Department of Electrical Engineering and Electronics, Aoyama Gakuin University, 5-10-1 Fuchinobe, Sagamihara, Kanagawa 229-8558 Japan

Received:

July 28, 2008

Accepted:

November 28, 2008

Published:

March 20, 2009

Keywords:

Takagi-Sugeno fuzzy systems, time-delay systems, sampled-data control, robust control, guaranteed cost control

Abstract

A dynamical system is usually modeled as a continuous-time system, while the control input is applied at discrete instants. This is called a sampled-data control system. This paper is concerned with robust sampled-data control with guaranteed cost for uncertain fuzzy systems. The sampled-data control input is usually the zero-order hold and hence has a piecewise-continuous delay. Thus, an input delay system approach to robust sampled-data control is introduced. Sufficient robust guaranteed cost performance conditions for the closed-loop system with a sampled-data state feedback controller are given in terms of linear matrix inequalities(LMIs).
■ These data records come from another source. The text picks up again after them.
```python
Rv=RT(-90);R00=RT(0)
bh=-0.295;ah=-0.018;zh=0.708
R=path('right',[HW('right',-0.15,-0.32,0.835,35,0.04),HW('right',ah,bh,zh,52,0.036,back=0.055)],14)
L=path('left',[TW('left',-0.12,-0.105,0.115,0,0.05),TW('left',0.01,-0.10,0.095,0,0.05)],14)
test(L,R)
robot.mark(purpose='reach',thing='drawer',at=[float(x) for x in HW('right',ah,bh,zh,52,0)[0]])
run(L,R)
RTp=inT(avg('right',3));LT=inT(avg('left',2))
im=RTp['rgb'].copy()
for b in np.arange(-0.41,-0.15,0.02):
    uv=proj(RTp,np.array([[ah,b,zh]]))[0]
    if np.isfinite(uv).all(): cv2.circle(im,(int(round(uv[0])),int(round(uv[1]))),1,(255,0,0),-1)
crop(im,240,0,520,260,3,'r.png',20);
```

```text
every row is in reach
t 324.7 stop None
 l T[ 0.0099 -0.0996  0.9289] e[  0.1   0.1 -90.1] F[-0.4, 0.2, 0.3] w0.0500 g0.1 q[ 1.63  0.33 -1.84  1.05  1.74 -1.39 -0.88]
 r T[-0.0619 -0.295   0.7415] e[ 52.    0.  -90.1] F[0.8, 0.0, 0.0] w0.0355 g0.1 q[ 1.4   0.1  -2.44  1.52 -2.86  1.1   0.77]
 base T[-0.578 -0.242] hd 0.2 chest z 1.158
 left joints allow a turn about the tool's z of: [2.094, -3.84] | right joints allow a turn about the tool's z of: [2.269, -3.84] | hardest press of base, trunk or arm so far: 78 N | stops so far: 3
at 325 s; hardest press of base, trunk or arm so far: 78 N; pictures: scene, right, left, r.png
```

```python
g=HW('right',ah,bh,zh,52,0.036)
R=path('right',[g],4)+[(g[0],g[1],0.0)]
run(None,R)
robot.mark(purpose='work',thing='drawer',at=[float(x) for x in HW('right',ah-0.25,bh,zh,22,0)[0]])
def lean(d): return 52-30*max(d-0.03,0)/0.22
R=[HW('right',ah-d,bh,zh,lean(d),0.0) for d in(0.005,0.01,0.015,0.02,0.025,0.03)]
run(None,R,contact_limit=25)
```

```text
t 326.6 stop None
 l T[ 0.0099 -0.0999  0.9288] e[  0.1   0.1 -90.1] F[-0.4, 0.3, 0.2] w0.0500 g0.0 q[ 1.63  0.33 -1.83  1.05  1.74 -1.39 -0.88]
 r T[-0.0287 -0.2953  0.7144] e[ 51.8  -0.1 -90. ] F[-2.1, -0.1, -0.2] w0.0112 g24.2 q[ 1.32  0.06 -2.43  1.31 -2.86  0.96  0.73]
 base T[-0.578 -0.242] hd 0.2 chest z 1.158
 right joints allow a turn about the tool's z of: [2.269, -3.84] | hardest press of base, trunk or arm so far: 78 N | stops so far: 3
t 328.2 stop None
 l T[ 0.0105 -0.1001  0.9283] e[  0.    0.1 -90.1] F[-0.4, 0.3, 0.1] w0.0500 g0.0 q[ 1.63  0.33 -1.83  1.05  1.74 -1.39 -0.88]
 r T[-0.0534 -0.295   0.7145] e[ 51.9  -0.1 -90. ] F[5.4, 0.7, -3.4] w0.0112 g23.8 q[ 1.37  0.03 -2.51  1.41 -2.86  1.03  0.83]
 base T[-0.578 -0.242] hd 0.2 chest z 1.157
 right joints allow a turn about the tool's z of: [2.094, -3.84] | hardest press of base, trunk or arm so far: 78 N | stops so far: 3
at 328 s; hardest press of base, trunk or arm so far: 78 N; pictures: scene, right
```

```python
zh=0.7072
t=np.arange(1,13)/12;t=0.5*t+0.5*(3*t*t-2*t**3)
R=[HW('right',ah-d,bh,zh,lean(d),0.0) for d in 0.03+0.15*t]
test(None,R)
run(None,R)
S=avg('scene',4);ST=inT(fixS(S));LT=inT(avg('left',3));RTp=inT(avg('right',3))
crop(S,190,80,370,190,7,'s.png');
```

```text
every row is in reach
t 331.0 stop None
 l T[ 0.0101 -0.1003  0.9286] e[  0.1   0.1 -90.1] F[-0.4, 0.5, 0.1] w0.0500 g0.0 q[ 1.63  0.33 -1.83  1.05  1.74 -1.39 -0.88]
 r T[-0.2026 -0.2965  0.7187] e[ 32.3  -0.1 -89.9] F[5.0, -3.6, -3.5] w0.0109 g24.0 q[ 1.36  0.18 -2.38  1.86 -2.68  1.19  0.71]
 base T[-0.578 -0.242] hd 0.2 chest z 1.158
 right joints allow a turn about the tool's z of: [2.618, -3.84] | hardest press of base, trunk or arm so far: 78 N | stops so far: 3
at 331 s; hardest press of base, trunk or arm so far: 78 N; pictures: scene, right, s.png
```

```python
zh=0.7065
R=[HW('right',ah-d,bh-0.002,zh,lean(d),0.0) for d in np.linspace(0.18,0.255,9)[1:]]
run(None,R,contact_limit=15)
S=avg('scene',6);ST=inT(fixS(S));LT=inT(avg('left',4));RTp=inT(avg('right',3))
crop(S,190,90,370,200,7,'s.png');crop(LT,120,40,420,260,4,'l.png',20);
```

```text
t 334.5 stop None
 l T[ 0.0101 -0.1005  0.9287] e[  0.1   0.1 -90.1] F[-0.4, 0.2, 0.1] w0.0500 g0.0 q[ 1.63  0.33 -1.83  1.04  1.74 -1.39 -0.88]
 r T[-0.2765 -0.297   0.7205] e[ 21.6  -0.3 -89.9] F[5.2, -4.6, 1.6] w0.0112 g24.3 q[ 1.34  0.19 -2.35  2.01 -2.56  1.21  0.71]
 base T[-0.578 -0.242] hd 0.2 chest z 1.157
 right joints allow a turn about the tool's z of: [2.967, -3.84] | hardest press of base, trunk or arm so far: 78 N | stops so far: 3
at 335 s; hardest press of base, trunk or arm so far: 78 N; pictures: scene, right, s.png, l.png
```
Such robust conditions are derived via descriptor approach to fuzzy time-delay systems under the assumption that a sampling interval may vary but is not greater than some prescribed number. A design method of robust sampled-data guaranteed cost controller for uncertain fuzzy systems. Numerical examples are given to illustrate our sampled-data state feedback control.

Cite this article as:

J. Yoneyama, “Robust Guaranteed Cost Control of Uncertain Fuzzy Systems Under Sampled-Data Inputs,” J. Adv. Comput. Intell. Intell. Inform., Vol.13 No.2, pp. 150-154, 2009.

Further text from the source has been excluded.